Schließlich hielt Weigand an und ließ die Schafe aus dem Anhänger. Auf dem Platz, auf dem der Weihnachtsmarkt stattfinden sollte, herrschte bereits geschäftiges Treiben, denn viele Menschen waren dabei Stände und Fahrgeschäfte aufzubauen. Als die Schafe auf den Stall, der sich direkt neben dem Weihnachtsmarkt befand, zugingen, hörten sie zwei laute Stimmen.

„ich bin für die Weihnachtsgeschichte unendlich wichtig und deshalb gebührt mir der Ehrenplatz ganz vorn in der Krippe!“, rief ein Esel.
„Ich wirke viel beruhigender auf die Menschen als du, durch meine imposante Größe und meine Gelassenheit!“, muhte ein Ochse.

Als die beiden aber die Schafe sahen, riefen sie wie aus einem Maul: „Ihr dummes Gesindel haltet euch gefälligst in der lebendigen Krippe ganz im Hintergrund!“, und der Esel fügte hinzu: „Ihr kommt in der Weihnachtsgeschichte ja nur deshalb vor, weil die Hirten bei euch gewacht haben. Ihr seid also höchstens indirekt beteiligt.“

Und während Weigand mit zwei anderen Männern, die wahrscheinlich die Besitzer von Ochs und Esel waren, den Stall für die Nacht vorbereitete, hielt der Bock eine Rede zur Verteidigung des Schafswesens vor allem für die Weihnachtsgeschichte.
„Wir Schafe repräsentieren das einfache Leben und die Friedlichkeit des Gottesreiches! Und das gilt in besonderem Maße auch innerhalb der Weihnachtsgeschichte. Das schöne Wollweiss unserer Felle wirkt auf die Menschen anheimelnd, friedlich und freundlich, was man auch daran erkennen kann, dass sie uns zur Beruhigung zählen, wenn sie abends im Dunkeln liegen und nicht schlafen können. Unser Fell leuchtet dann für sie besonders friedlich und freundlich. Wer käme denn auf die Idee Ochsen oder Esel vor dem Einschlafen zu zählen?“

Der Hinweis des Bockes auf dieses Einschlafritual der Menschen veranlasste Elsa sich in den hintersten Winkel des Stalles zurückzuziehen. Denn sie erinnerte sich noch zu gut an den Streit, den sie einmal mit Bella über diese Sitte gehabt hatte.
„Dass schwarze Schafe wirklich nichts taugen, kann man ja ganz einfach daran erkennen, dass man so was wie dich vor dem Einschlafen nicht zählen kann, weil man dich im Dunkeln ja überhaupt nicht sieht! Außerdem bekommen die Menschen, wenn sie so was wie dich sehen, nur noch mehr Albträume als sie ohnehin schon haben.“
„Ich kann doch ganz beruhigend und freundlich blöken!“
„Und was glaubst du wohl, wer dein furchtbar gewöhnliches Blöken vor dem Einschlafen hören will, he?“
Und um die Diskussion zu beenden, hatte Bella Elsa wieder einmal kräftig in die Seite geknufft.

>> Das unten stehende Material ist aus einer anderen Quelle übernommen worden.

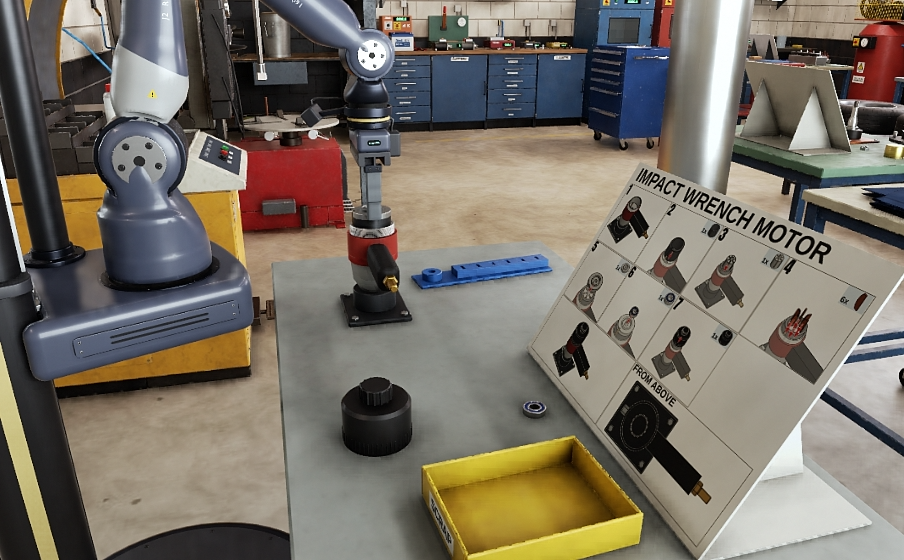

Als Elsa den geordneten Rückzug angetreten hatte, und es sich im hintersten Winkel so gemütlich als möglich gemacht hatte, gingen die Streitigkeiten mit unverminderter Schärfe weiter. „Schönes Fell?“, höhnten Ochse und Esel wie aus einem Maul.
„Mein Fell ist viel schöner als eure Felle durch seine einzigartige schwarzweiße Zeichnung.“
„Es stimmt! Das Weisß eurer Felle ist langweilig und eintönig. Außerdem muss ich betonen, dass grau nicht gleich grau ist. Und wusstet ihr schon, dass sich Esel wieder großer Beliebtheit bei den Menschen erfreuen, und dass ich aus einer großen Zahl meiner Artgenossen für die Präsenz bei dieser lebendigen Krippe auserwählt worden bin? Ich bin also das Aushängeschild des Eseltums.“

Da die Menschen ihre Arbeit getan hatten und fortgegangen waren, und weil der Esel nach seiner Rede erst einmal verschnaufen musste, da er sich doch sehr aufgeregt hatte, trat Stille ein, in der plötzlich eine leise, aber sehr klare Stimme zu vernehmen war. Die Stimme kam von oben und fragte: „Was genau meinst du mit einer großen Zahl?“

Alle sahen nach oben. Es war Bella, die als Erste die Sprache wieder fand. „Ruhe da oben auf den billigen Plätzen. Wer bist du mickriges Mistvieh überhaupt?“
„Zugegeben, Mimmi heißt man als Katze nur, wenn man mal einen Menschen hatte, dem kein besserer Name eingefallen ist. Und ich hatte früher so einen Menschen, der bis auf seine Einfallslosigkeit wirklich in Ordnung war. Aber, was tun mein Name und vor allem meine Größe jetzt zur Sache?“

Mimmi war wirklich mickrig, schwarz und mager. Außerdem fehlte ihr das rechte Auge. Doch sie saß sehr gelassen auf einem Dachbalken. Und es war ihr anzusehen, dass sie beschlossen hatte, sich nicht aus der Ruhe bringen zu lassen und sich souverän zu behaupten.

„Dir ist wohl überhaupt nicht klar, wo du hier bist! Dies ist eine lebendige Krippe, die den Menschen die Weihnachtsgeschichte erlebbar machen soll. Hier haben also Herumtreiber wie du absolut nichts verloren. Wer hat jemals davon gehört, dass Katzen in der Weihnachtsgeschichte vorkommen? Da kommen noch eher Hunde vor, die die Schafe gehütet haben. Und hüte dich gefälligst davor, dich bei den Filmaufnahmen zu zeigen, wenn du schon nicht gehen willst!“, blökte der Bock böse.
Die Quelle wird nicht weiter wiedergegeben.